The company became a member of Nahar Group of Industries, run by Shamsul Alam’s son Mohammed Shouib Riad as the managing director of the company, which began its operation in 2010.
Mohammed Shouib Riad refused to comment.
When contacted, his personal secretary Mohammad Ali Akbar told New Age on Sunday, ‘My boss would not comment about the defaulted loans.’
Defaulted loans in the country’s banking sector recorded 191 per cent growth in the past eight years to Tk 1,11,347 crore until April 2017, demonstrating that the culture of bad loan flourished further during the back-to-back tenure of the Awami League-led government.
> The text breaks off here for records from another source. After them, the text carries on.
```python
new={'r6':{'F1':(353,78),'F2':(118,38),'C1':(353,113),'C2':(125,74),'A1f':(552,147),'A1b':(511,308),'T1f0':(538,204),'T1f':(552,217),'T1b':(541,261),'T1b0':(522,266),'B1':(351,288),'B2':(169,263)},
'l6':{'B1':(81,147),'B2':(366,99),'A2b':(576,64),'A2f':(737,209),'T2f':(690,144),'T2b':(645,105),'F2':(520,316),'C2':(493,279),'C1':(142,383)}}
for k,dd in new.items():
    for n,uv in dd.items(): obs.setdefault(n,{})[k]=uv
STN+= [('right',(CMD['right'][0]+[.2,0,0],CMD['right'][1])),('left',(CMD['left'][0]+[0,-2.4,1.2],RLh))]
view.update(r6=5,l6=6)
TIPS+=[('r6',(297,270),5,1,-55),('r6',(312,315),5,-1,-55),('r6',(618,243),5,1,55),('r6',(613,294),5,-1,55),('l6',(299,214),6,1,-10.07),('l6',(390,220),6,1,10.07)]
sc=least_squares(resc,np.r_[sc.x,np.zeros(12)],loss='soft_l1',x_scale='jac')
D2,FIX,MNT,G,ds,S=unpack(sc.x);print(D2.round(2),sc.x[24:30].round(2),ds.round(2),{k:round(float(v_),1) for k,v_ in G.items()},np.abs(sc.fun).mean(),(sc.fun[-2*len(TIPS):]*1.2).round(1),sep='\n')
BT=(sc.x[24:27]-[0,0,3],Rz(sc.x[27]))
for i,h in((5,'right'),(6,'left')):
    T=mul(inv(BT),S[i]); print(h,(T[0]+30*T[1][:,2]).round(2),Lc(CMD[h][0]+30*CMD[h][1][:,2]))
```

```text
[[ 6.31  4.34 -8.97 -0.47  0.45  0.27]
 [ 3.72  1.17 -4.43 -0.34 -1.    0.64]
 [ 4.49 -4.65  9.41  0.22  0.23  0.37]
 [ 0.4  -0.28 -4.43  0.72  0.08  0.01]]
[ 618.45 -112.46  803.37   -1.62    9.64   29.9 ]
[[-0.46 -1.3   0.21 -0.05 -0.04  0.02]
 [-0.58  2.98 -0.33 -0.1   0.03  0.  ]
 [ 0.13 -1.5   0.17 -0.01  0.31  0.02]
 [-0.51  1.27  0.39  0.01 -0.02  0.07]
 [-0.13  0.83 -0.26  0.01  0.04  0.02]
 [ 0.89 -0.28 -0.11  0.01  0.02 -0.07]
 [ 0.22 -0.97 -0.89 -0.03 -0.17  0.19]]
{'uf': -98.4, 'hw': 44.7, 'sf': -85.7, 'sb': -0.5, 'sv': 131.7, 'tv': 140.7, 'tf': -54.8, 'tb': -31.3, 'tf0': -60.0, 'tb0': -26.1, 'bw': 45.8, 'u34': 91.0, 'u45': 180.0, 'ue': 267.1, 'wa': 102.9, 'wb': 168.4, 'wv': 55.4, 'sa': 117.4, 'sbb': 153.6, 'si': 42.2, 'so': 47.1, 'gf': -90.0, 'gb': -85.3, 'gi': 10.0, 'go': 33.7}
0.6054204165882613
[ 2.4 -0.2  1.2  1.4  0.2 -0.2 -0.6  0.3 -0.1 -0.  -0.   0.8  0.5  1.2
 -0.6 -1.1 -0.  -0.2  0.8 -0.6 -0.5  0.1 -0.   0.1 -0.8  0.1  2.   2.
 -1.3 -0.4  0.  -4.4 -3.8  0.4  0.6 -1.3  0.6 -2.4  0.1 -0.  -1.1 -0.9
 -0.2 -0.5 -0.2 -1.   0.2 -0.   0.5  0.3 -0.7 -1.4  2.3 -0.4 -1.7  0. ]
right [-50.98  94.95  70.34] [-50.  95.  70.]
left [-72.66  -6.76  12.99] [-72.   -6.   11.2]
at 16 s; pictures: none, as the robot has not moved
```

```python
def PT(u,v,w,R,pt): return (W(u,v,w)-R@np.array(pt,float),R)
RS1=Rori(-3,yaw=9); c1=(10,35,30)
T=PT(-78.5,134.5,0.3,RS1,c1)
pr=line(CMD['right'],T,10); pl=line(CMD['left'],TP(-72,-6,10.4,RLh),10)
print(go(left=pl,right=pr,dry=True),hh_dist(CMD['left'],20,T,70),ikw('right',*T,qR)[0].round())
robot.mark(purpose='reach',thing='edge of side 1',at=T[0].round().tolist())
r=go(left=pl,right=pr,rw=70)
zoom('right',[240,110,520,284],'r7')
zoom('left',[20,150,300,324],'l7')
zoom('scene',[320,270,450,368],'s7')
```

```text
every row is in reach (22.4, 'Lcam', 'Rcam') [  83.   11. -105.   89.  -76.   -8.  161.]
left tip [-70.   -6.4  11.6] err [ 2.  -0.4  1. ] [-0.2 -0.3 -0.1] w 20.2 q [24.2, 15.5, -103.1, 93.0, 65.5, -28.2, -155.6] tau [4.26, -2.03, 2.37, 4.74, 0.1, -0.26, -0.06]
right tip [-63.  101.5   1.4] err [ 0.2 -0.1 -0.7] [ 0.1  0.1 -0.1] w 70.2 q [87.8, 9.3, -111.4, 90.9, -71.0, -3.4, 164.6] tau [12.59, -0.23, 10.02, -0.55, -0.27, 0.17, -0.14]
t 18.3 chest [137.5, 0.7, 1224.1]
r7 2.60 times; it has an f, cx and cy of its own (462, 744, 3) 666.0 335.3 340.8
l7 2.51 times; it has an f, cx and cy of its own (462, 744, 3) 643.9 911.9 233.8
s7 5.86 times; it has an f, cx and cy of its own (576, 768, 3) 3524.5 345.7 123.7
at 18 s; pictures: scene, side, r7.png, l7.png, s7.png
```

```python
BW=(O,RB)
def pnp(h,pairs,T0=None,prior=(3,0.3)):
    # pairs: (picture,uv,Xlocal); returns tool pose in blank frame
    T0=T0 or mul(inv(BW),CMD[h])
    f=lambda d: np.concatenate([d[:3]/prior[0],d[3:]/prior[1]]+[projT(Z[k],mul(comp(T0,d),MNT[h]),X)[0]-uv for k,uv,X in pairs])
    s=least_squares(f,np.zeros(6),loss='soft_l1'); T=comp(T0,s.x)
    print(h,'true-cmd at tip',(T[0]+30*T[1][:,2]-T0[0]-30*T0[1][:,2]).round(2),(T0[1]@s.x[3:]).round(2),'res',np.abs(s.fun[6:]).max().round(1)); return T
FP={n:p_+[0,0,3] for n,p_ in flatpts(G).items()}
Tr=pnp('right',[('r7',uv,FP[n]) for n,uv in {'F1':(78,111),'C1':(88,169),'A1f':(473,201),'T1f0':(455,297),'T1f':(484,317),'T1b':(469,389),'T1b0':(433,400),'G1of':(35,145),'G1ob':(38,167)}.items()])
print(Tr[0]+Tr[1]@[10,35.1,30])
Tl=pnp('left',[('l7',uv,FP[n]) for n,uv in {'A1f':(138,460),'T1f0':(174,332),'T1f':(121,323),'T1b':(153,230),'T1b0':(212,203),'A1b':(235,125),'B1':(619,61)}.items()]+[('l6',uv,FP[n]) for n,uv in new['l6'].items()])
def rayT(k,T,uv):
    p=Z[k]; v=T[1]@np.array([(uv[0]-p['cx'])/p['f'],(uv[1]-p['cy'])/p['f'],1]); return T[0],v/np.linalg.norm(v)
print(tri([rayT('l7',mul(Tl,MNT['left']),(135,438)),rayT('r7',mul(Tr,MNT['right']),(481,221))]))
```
Former interim government adviser Mirza Azizul Islam said that the banks failed to recover loans as major portion of the credit was sanctioned on political consideration.
The defaulters used political links to evade repayment rescheduling the loans, he said.
Former central bank deputy governor Ibrahim Khaled suspected that a chunk of defaulted loans might have been laundered abroad in recent years amid a lull in private investment.
Washington-based Global Financial Integrity, in its latest report released in May 2017 said that illegal fund outflows cost Bangladesh $8.97 billion in 2014.
It said that Bangladesh lost $75.15 billion due to trade miss-invoicing and other unrecorded outflows between 2005 and 2014 which demonstrated that the capital flight from the country was much higher than foreign direct investment the country received.